Lucy Lawless on D'Anna.[2]"She was a zealot, she was an outlaw, she was a betrayer and yet she saw herself as a great patriot in a way."
Lucy Lawless discussing the character of D'Anna.[3]In the episode "Downloaded", D'Anna debriefs newly resurrected Caprica Six and Sharon "Boomer" Valerii and helps them to integrate back into Cylon society. When the two begin to show sympathy towards the humans, D'Anna reacts with disgust. Ultimately she is killed by Caprica Six to protect Anders, a resistance fighter. After D'Anna has resurrected (offscreen), she claims this to be the first act of Cylon-on-Cylon violence in their history. Ironically, Caprica actually averted Three's own unwitting act of Cylon-on-Cylon violence, patricide in fact, as Anders is later revealed to be one of the Final Five, the creators of D'Anna and all other Humanoid Cylons.[4] Three is also unaware of Boomer destroying a Basestar filled with copies of herself, as well as Athena gunning down on two separate occasions a Number Six and a Number Eight who threatened Karl "Helo" Agathon on Caprica.
Search for the truth
In the third season episode "Exodus", D'Anna is plagued by disturbing dreams. She visits a human oracle who tells her Hera, the hybrid child of Helo and Athena, still lives and Number Three will play a vital role in the child's destiny. Athena, now a commissioned officer of the Colonial Fleet, later infiltrates the Cylons' New Caprica headquarters. D'Anna tells her her child is alive, but a distrustful Athena kneecaps her. After almost all humans have escaped the planet, D'Anna finds Hera accidentally left behind due to the deaths of her adoptive mother and bodyguards, and takes her into the care of the Cylons.

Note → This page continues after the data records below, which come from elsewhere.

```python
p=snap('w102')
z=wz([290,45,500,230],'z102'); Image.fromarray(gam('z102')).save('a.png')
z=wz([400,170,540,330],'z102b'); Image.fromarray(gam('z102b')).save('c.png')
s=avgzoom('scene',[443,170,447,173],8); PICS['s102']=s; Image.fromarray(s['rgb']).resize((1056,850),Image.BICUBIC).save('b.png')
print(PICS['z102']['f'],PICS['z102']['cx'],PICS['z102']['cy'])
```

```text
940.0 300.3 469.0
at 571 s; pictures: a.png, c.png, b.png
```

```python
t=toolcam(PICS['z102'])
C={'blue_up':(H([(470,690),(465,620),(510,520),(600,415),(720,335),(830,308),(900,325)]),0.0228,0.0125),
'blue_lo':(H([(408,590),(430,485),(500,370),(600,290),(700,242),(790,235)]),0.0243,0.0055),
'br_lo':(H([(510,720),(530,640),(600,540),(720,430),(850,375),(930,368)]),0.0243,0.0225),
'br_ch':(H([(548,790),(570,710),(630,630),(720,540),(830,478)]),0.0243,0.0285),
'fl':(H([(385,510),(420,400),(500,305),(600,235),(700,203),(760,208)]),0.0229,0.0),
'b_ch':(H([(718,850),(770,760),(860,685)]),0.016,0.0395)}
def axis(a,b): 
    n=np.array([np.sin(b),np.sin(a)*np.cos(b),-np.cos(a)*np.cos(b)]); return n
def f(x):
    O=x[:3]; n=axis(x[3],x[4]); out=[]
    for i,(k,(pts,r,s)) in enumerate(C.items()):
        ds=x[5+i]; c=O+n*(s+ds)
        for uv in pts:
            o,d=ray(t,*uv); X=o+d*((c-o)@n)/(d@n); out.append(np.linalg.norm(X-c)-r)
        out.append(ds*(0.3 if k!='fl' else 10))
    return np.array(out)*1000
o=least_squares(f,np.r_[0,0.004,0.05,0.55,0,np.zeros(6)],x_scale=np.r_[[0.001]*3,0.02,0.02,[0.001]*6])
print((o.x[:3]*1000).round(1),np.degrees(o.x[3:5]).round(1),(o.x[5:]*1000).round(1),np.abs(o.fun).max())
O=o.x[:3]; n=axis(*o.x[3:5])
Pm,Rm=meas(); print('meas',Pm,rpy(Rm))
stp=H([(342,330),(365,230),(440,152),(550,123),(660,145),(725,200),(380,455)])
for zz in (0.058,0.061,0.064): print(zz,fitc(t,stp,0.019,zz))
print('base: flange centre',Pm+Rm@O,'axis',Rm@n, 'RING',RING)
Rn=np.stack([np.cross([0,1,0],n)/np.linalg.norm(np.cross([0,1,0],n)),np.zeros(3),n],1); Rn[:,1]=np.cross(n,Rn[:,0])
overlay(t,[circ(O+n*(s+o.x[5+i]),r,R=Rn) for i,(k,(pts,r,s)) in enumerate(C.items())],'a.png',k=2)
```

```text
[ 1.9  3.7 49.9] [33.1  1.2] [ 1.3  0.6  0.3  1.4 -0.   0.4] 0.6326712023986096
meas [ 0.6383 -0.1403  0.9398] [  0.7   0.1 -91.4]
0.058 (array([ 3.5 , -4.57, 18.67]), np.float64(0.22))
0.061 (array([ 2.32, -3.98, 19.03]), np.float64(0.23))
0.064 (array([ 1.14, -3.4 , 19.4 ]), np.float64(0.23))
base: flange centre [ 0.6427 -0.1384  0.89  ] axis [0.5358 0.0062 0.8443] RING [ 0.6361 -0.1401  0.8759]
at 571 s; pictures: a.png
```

In response to dreams which she believes are messages from God, D'Anna begins a series of suicides in an apparent attempt at enlightenment. She is determined to learn the truth despite suicide being a major taboo in Cylon society. In the space of time before she awakens in a new body, she experiences a vision of five figures bathed in light, whom she believes are the five unknown humanoid Cylon models, the "Final Five".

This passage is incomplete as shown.